This specification defines the content-size property, which, in conjunction with size containment, defines a 'default size' for the contents of an element.

CSS is a language for describing the rendering of structured documents (such as HTML and XML) on screen, on paper, etc.

Status of this document

1. Introduction

When size containment is applied to an element, it lays out as if it were completely empty, ignoring any child content it might have. This directive lets the layout engine "scope" sizing-related layout changes; the UA knows, for 100% certain, that no changes in the contents of the element will have any effect on the element’s own size, and so the UA can immediately skip redoing layout for the element or its ancestors without having to rely on heuristics.

However, making the element completely empty isn’t always desirable; it can allow the element to shrink down to zero size. Setting an explicit width/height (or min-width/min-height) on the element can prevent this, but that can have its own possibly unwanted implications on layout, making it act differently than an ordinary element with children would in the same situation.

The content-size property, when set on an element with size containment, causes the element to pretend to have a single, fixed-size child of the specified size, rather than pretending to be completely empty.
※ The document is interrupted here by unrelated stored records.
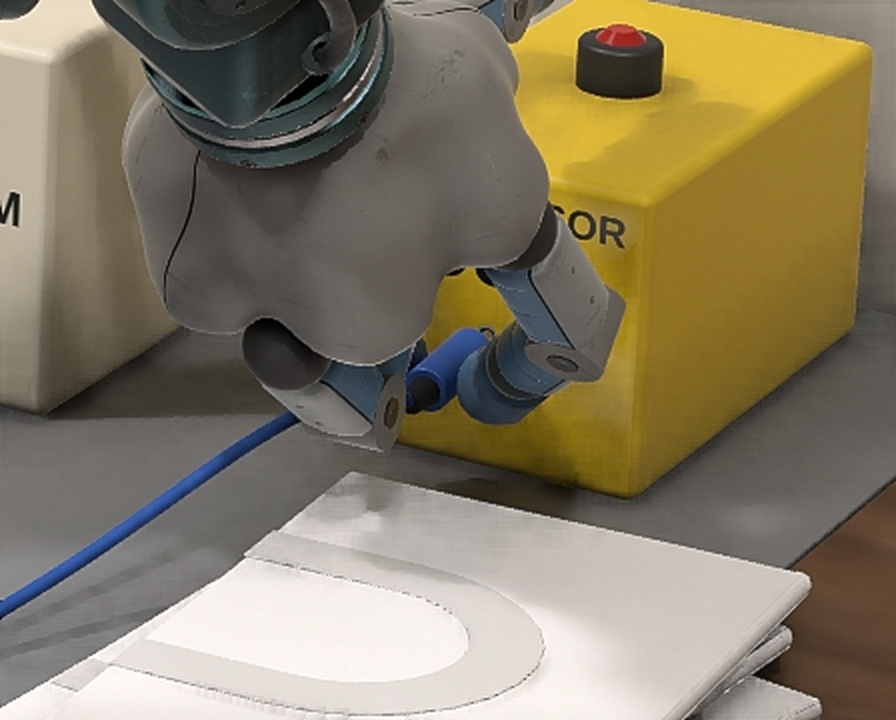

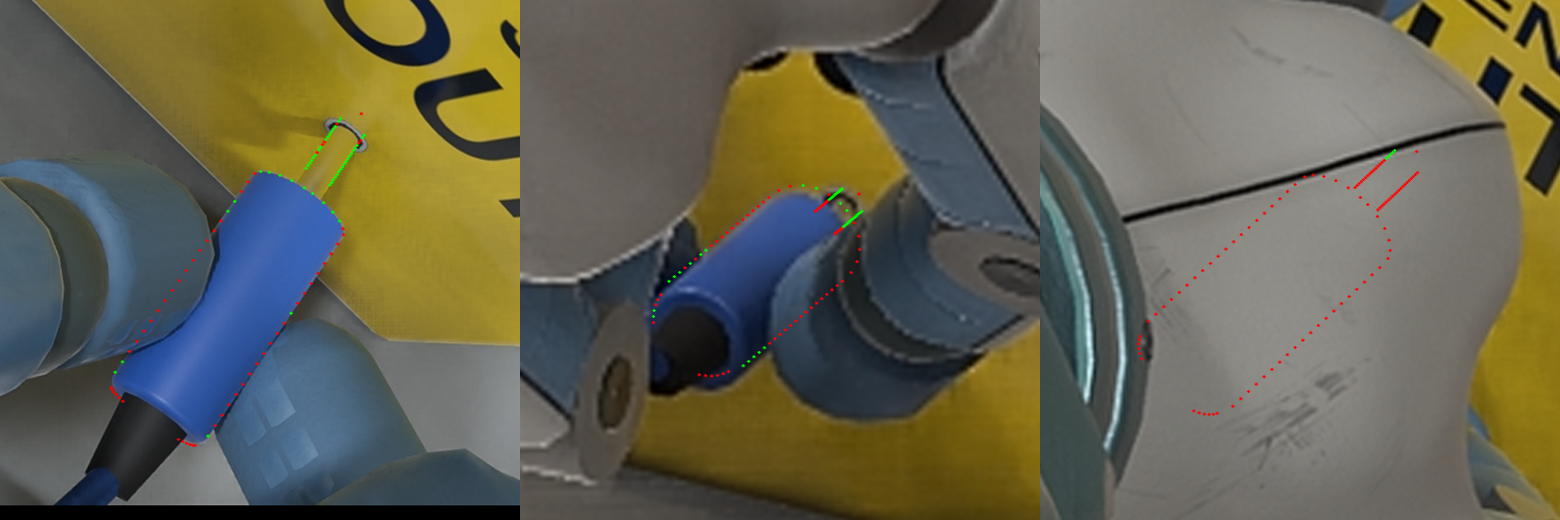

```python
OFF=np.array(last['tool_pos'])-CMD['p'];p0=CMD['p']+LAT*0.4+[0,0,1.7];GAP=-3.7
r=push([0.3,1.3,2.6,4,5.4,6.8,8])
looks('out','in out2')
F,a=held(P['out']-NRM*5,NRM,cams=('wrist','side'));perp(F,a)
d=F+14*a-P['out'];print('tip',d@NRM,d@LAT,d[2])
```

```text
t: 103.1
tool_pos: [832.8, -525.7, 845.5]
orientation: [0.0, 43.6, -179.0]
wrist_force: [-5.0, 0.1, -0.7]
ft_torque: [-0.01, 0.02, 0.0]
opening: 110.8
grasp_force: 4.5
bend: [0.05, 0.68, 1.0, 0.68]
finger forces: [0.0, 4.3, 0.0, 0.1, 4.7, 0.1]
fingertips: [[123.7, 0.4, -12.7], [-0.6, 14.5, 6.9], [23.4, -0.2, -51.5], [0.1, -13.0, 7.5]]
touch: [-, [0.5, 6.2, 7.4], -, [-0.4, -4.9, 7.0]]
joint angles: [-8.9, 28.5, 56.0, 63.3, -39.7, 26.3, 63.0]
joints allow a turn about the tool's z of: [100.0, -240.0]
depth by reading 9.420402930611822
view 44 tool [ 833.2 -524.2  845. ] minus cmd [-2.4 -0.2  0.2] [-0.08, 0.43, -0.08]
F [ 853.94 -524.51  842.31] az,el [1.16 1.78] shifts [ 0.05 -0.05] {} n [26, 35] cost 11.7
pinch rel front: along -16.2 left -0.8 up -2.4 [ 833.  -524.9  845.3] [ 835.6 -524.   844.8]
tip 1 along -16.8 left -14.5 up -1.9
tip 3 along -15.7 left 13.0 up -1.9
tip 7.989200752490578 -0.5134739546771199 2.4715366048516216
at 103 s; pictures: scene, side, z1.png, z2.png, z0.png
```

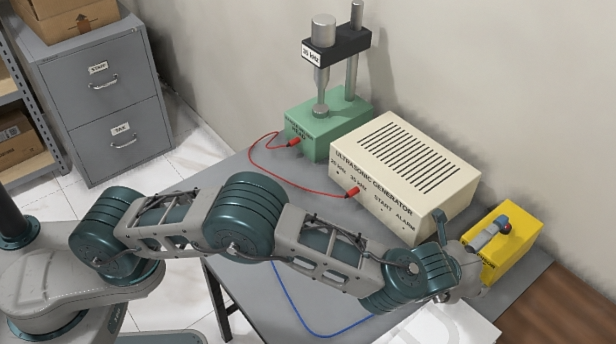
This accomplishes the same "hiding" of layout dirtying that size containment normally does, but allows the author to provide a more useful "default size" for the element, and avoid accidentally letting the element shrink down to a useless size.

2. The content-size Property

Name: content-size
Value: none | <length>{1,2}
Initial: none
Applies to: elements with size containment
Inherited: no
Percentages: n/a
Computed value: the specified keyword, or a pair of absolutized <length>s
Canonical order: per grammar
Animation type: discrete

The content-size property specifies whether a container with size containment should pretend to be empty for layout purposes, or pretend to have a single child of the specified size. Its values are:

none

If the element has size containment and is a non-replaced element, it lays out as if it were empty.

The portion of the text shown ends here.